3. In the title story “Instructions on How to Disappear,” you stand there acting as Susan, living her pains and troubles, as her body became translucent, glistening, and brittle. You feel the heartache, almost impenetrable by light and sound, and you keep on believing there are chances of going back. But there’s none. In an essay of her own poetics, Lee said that she could absolutely relate with this story. This is me. . .This is what I’m becoming. I wrote this even before I left for Singapore, but I felt like I was still Susan, trying to disappear into her own skin, emptying herself . . . the story stayed with me. I felt like I was on the verge of disappearing, of becoming invisible.
4. Amidst the narratives of vulnerable souls, Lee stands erect as a master storyteller of woman characters whose trying times turned into opportunities for resistance, seduction, and empowerment. The readiness to endure was there, yet the spirit does not give in, soaring against curses and tides. “Tabula Rasa” is a fine example of this category, following a woman with her body utilized to slurp her lover’s memories and knowledge, to the point that he was likened to a blank slate. On the other hand, “Bargains” charted the story of a writer confronted with a writer’s block, willing to risk her oral faculties to fill in the void. Inspiration, said the shrewd character of Auntie Wang, is expensive to brew. So it is one of our valuable items for sale. Both of these stories described women as risk-takers, sojourning the trails of danger and despair to get into the metropolis filled with double standards and remarks of underestimation.

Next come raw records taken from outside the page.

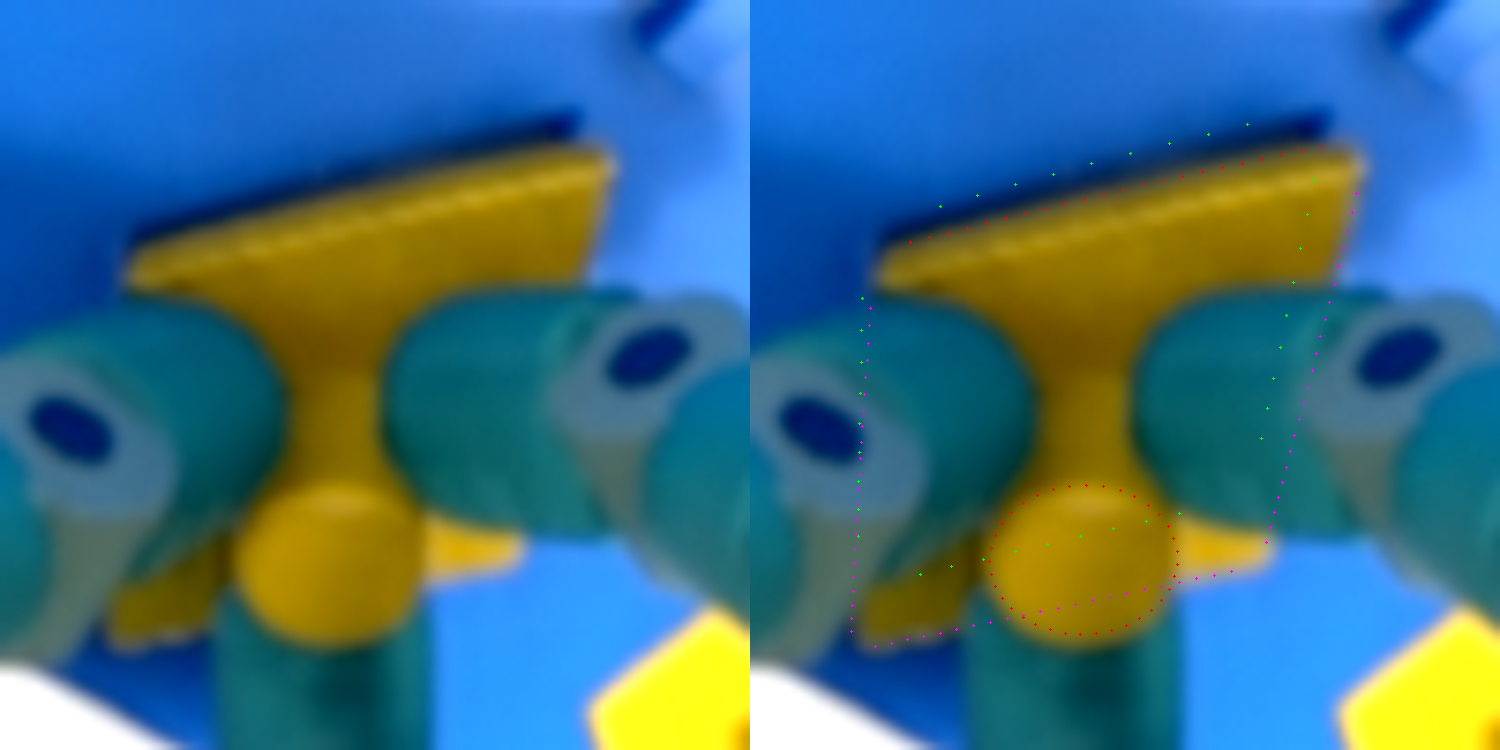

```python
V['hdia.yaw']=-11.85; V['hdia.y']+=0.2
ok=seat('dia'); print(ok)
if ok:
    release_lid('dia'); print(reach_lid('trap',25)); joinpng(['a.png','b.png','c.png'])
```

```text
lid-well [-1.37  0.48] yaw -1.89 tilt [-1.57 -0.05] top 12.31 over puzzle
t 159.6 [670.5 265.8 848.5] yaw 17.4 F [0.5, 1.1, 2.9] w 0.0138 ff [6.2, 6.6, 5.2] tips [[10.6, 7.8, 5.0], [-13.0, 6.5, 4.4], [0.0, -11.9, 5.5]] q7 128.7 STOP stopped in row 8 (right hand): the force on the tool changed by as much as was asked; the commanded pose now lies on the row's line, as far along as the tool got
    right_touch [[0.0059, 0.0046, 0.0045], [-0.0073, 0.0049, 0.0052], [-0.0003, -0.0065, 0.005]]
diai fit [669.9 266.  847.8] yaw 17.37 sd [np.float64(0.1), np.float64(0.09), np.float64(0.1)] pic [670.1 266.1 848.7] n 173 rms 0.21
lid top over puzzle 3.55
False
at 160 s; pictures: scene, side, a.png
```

5. “Hunger” and “Capture” are what I consider winners of detail amplification. You can smell, hear, and touch the gore brought by transmogrification of human beings into creatures driveling for blood and flesh. Lee has the power to hold her grip on you so tight, then throw you into a battlefield where you are frozen and motionless while witnessing carcasses splattering the pavements and bat-like wings flapping and strutting. You are given the 360 degrees of details. Just wait for what would come next.
6. The story that topped the roster is “This Side of the Looking Glass” which covers a range of emotions – estrangement, thirst for revenge, shock, humility and contentment – eloquently articulated as the plot complicates. Heat, dust, hordes of sweat, glimmering nails, flabs of fat, and reengineered eyebrows melt into the background to illuminate a young lady whose willpower will never be enervated, as long as she loves her curves and imperfections, as long as the invisible forces, be they odds and tribulations, are with her side. It reminds you of the archetypes found in fairy tales and young adult bestsellers. But you keep on reading, believing there is something to be learned, there is life to be celebrated.
7. Not only does this collection captivate me. Most importantly, it rests on me the consolation that in imagination and creativity, everything can transcend the universal design, anything is beyond borders. Kudos to Gabriela Lee. Adore her and this impressive debut.